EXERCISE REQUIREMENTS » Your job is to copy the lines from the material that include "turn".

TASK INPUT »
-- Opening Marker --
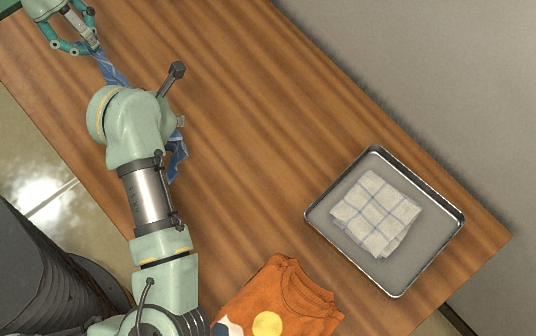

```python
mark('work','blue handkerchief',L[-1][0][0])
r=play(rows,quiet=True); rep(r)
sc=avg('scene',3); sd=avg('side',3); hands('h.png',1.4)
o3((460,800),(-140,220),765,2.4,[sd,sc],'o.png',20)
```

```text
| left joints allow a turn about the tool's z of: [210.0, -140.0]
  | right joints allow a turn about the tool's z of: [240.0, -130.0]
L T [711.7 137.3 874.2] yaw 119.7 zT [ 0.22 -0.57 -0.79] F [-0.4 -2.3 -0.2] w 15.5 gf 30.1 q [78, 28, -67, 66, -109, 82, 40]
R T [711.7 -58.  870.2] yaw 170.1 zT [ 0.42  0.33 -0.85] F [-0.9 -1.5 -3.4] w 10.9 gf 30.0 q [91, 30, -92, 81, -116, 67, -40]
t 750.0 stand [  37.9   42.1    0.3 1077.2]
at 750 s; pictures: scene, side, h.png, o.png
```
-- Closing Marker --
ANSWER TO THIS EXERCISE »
| left joints allow a turn about the tool's z of: [210.0, -140.0]
  | right joints allow a turn about the tool's z of: [240.0, -130.0]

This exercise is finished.